"In the casino, the cardinal rule is to keep them playing and to keep them coming back. The longer they play, the more they lose, and in the end, we get it all."
Columella, a prominent writer on Roman agriculture from the 1st century AD, wrote down his complaint about how his devotees would often bet on cockfighting with all their inheritance. His little demur denoted how gambling walked along mankind through its history as it still lives by today, despite being regarded as reprehensible in some ethical sense. The origin of probability itself came from two mathematicians, Pierre de Fermat and Blaise Pascal, solving a gambler's dispute in 1654. There was no doubt that gambling affected civilization, as if it was designed to be appealing to us.
While there's a whole classification of mathematical formulas generated for gambling itself, this essay wants to point out how participants of gambling, as individuals, choose to become a part of it. Neoclassical economics assumes everyone acts rationally and chooses the most optimal decision all the time. Humans, however, as we know, do not constantly act rational; they're prone to errors and are subject to emotional impulsivity. This statement aligns well with one of the most interesting gambling-related questions of all: Why do the majority of gamblers even gamble at all? Even moreso, why do most of them still continue to do so, even though, on average, they lose money? (Stetzka, 2021).

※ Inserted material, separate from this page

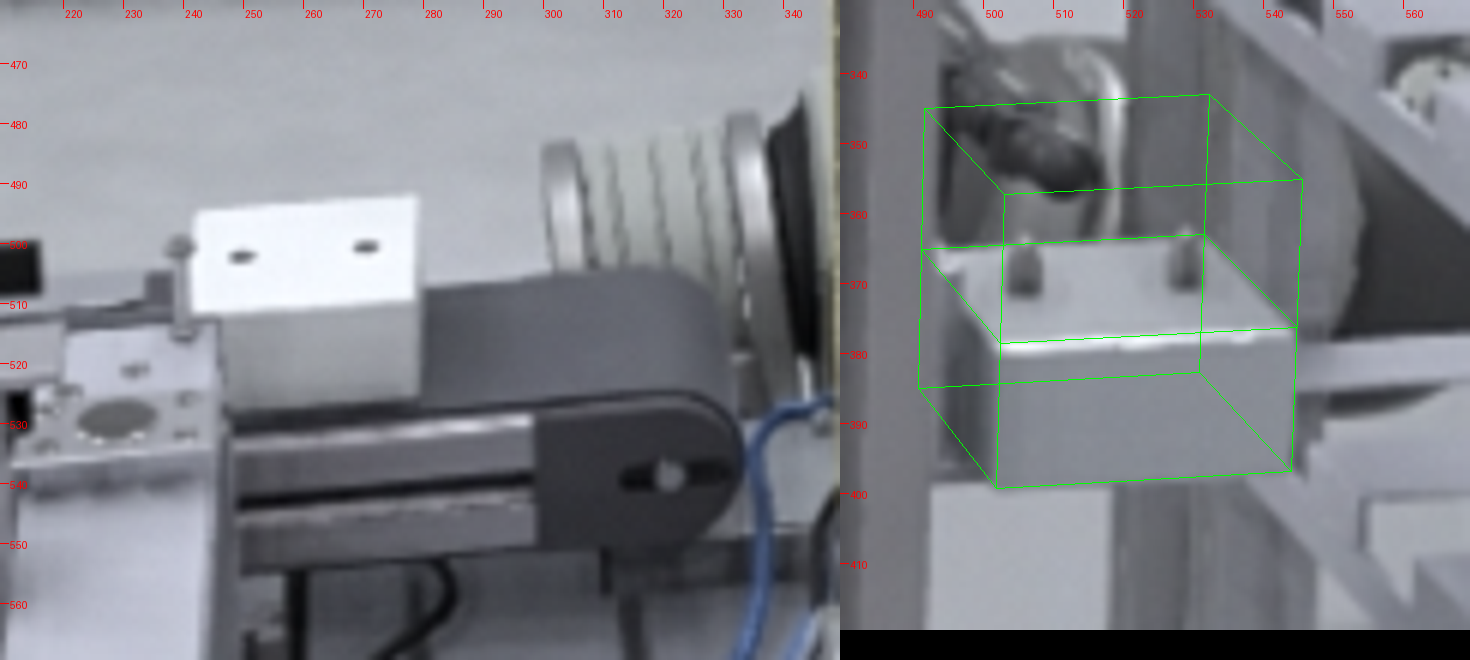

Defining Rationality (and Irrationality)
Dispute runs on the topic of the rationality of gamblers, but what defines rationality and irrationality might be more limited and specific in this context. Rationality in this term is defined as consistent utility-maximizing behavior from a person acting in their best interest. There's also the term "bounded rationality", meaning people with sufficient cognitive ability, information, and time do not always make the "most correct" choice from an economist's perspective. Despite enough information being available to them, individuals with bounded rationality tend to go with their "guts" as they can't process a lot of information in such a short window of time.
Irrational acts, on the other hand, can be defined as inconsistency, being misled by manipulation and deception that suffer from a loss of control of their behavior. Loss of control has been identified as the main driver of problem and pathological gambling (Stetzka, 2021).

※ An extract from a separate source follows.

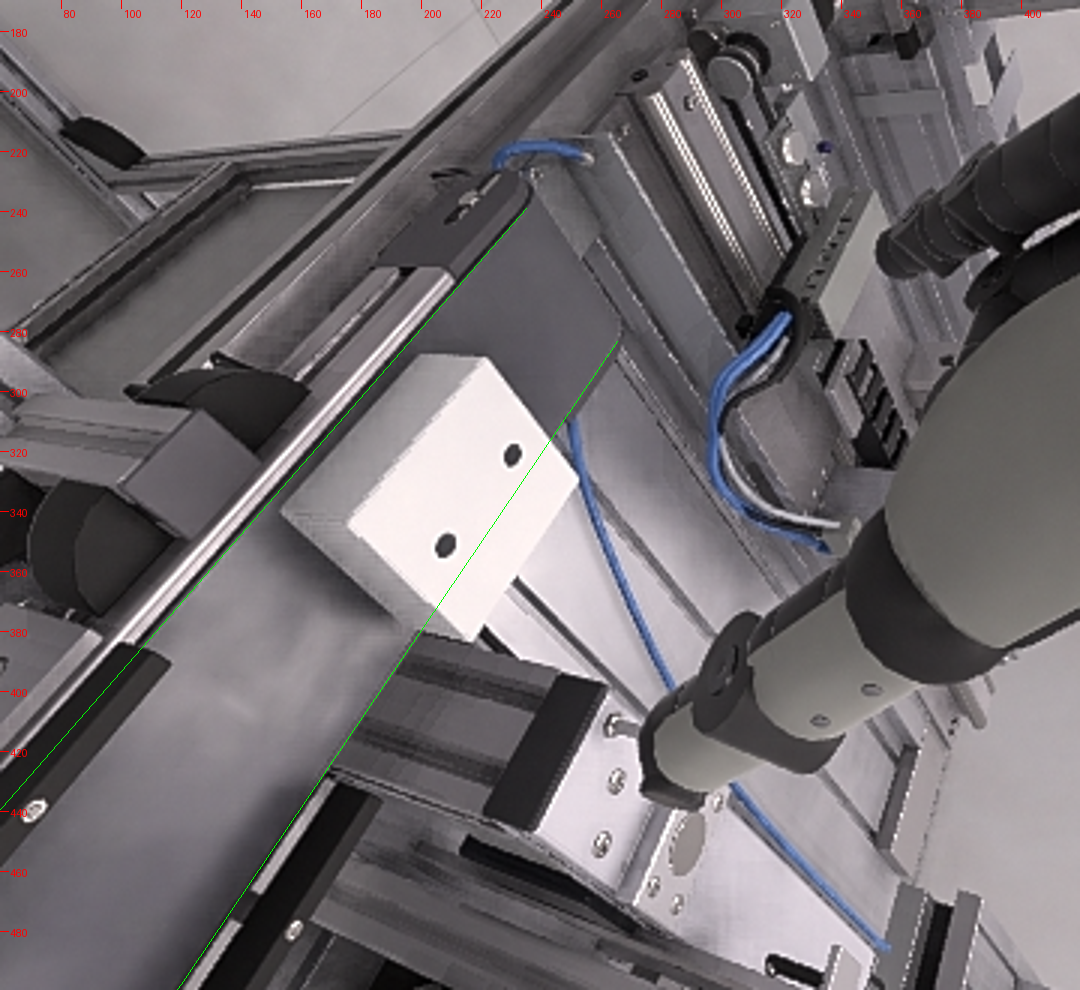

In terms of rationality, many arguments have associated gamblers with both ends of the spectrum. For example, there is evidence on gamblers that make money from gambling using sophisticated strategies, or insider information (Stetzka, 2021). These gamblers can be considered rational, almost associated with the same pathway of thinking like those of rational financial investors. Furthermore, the market outcomes in gambling and betting markets suggest that there must be high levels of sophistication and sound economic reasoning behind many gamblers' decisions, like those who use odds as predictors for the outcomes (Ibid.).
On the contrary, a fraction of gamblers had been found to end up in the worst consequences of gambling, such as divorce, job loss, debt, and even imprisonment---most of which are the results of loss of control while gambling. The irrationality of some individuals that stems from overconfidence, loss aversion and self-control (or lack thereof) became the foundational concept of behavioral economics today. Although irrational, this behavior is actually very common and can be explained through some basic concept of behavioural economics.
Prospect Theory: The Reason Behind Gambling Streaks
Let's do some thought process to better understand one of the key theories in understanding behavioral economics. Say you can choose between getting $900 dollars for free or taking a 90% chance of winning $1000 (therefore also a 10% chance to win nothing), what would you choose? Most people would choose $900 to avoid any risk, even though the expected outcome is the same for both options. But if I asked you to choose between losing $900 and taking a 90% chance of losing $1000, which one would you choose? Even though both options have the same expected utility, most people would probably prefer the latter of the two, the risk seeking option, in hope to avoid the small chances of loss. This behavior, otherwise known as "loss aversion", is at the core of prospect theory and how we make decisions pertaining to risk.